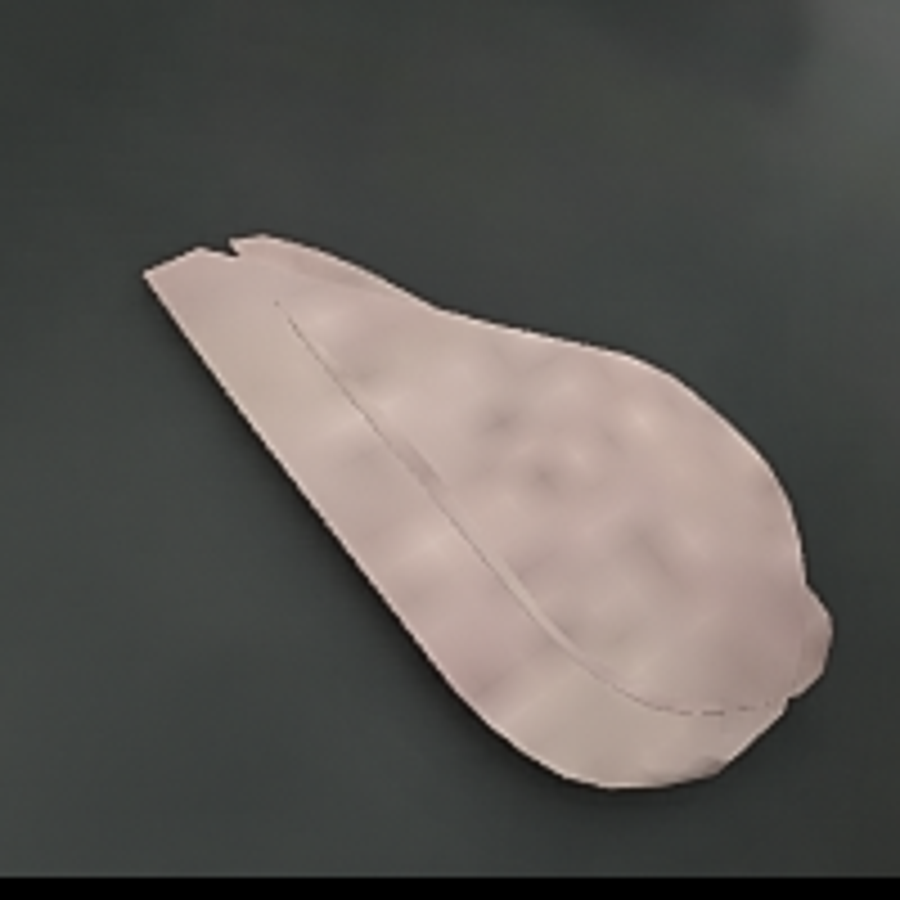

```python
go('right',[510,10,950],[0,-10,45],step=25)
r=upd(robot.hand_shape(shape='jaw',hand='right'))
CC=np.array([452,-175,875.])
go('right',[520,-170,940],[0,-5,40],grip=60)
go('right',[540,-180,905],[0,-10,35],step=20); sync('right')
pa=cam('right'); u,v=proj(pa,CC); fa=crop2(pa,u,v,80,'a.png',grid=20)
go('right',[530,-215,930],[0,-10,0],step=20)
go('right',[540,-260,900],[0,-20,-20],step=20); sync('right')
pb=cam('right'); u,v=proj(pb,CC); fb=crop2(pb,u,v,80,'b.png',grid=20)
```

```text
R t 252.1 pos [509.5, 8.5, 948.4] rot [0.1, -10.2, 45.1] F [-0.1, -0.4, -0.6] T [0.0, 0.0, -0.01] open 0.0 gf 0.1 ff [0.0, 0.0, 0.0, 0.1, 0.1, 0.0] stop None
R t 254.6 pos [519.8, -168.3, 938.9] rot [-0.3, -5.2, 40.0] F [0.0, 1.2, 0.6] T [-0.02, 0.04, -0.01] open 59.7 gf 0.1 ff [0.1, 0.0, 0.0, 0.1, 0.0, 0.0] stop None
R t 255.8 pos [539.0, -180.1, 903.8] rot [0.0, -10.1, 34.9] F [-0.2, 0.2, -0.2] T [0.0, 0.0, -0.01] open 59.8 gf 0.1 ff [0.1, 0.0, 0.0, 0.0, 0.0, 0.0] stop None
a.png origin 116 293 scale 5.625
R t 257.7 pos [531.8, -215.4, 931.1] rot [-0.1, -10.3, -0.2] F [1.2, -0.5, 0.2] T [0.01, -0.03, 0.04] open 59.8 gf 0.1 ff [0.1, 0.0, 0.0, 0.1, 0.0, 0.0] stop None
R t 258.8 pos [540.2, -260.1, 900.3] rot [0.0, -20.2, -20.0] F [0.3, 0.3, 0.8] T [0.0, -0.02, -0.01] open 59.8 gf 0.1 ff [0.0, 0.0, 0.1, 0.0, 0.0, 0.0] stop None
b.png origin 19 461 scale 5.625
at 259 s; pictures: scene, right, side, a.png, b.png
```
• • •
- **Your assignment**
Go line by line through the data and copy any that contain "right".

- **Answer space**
go('right',[510,10,950],[0,-10,45],step=25)
r=upd(robot.hand_shape(shape='jaw',hand='right'))
go('right',[520,-170,940],[0,-5,40],grip=60)
go('right',[540,-180,905],[0,-10,35],step=20); sync('right')
pa=cam('right'); u,v=proj(pa,CC); fa=crop2(pa,u,v,80,'a.png',grid=20)
go('right',[530,-215,930],[0,-10,0],step=20)
go('right',[540,-260,900],[0,-20,-20],step=20); sync('right')
pb=cam('right'); u,v=proj(pb,CC); fb=crop2(pb,u,v,80,'b.png',grid=20)
at 259 s; pictures: scene, right, side, a.png, b.png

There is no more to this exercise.